Privileged access management (PAM) vendor Delinea has surveyed 1000 IT and security executives, finding that nearly seven in ten hail from organisations breached by ransomware in the last year.

“Ransomware attacks have continued to surge over the past year, despite fewer victims paying,” the vendor said in a press announcement.

In addition, almost one in three got attacked more than once. That’s according to Delinea’s 2025 State of Ransomware Report, which you can download here.

Partly because “critical security gaps” persist, criminals are increasingly succeeding with attacks based on AI, ransomware as a service, and credential theft.

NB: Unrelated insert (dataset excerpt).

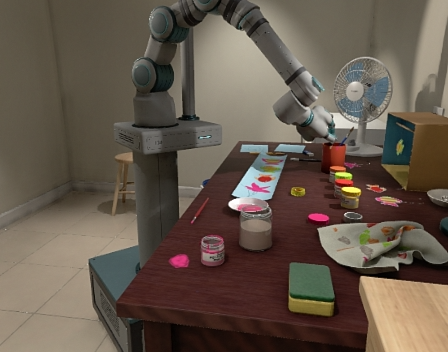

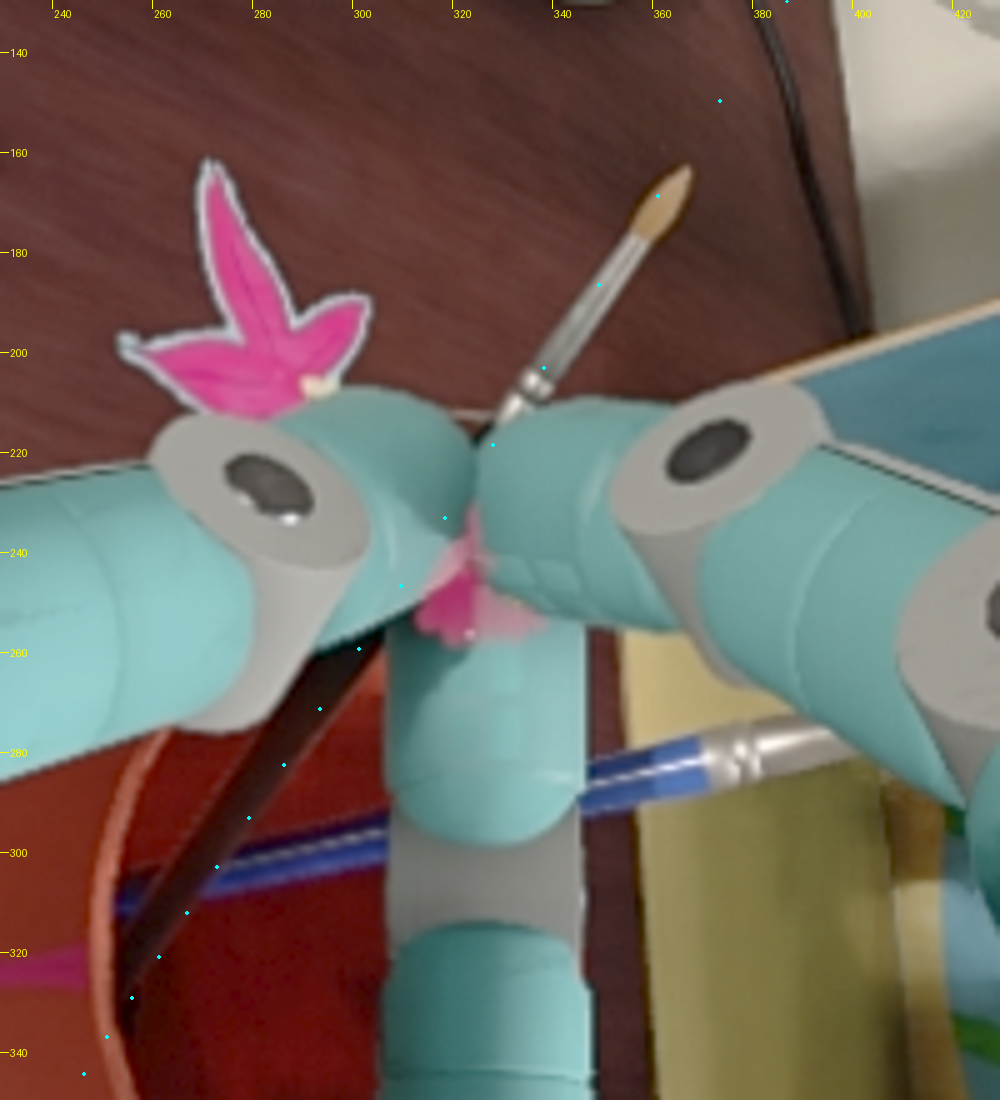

AI in particular can help cybercriminals “automate, scale and sharpen” their operations.

“While only 57% of (surveyed) organisations paid ransoms, down from 76% in 2024, the frequency and impact of attacks continued to grow,” Delinea said.

“Threat actors turned to other tactics like extortion; 85% of ransomware victims were threatened with exposure.”

Organisations should look to their defences, the vendor noted.

Accordingly, Delinea’s platform is all about securing human and machine identities through centralised authorisation and privileged access controls. Also, its solutions are based on zero-trust and least-privilege approaches, the vendor said.

Proactive privileged access and identity security

In order to protect themselves, organisations must “fight AI with AI”, according to Delinea. AI can work well within security operations centres (SOCs), where teams can use AI to analyse indicators of compromise and to prevent phishing.

Also, organisations should embrace proactive identity security with zero trust architecture, PAM, and continuous credential monitoring, the vendor said.

Meanwhile, threat actors use AI to automate phishing, impersonate trusted individuals via deepfakes, and accelerate attacks.

In fact, 90% of the executives surveyed said they worried about ransomware. In addition, failing to act was expensive – 75% of those admitting an attack took up to two weeks to recover.

However, only 34% enforced least privilege access controls and just 57% used application control measures, Delinea said.

“In a ransomware context, least privilege helps to reduce the attack surface and blast radius.”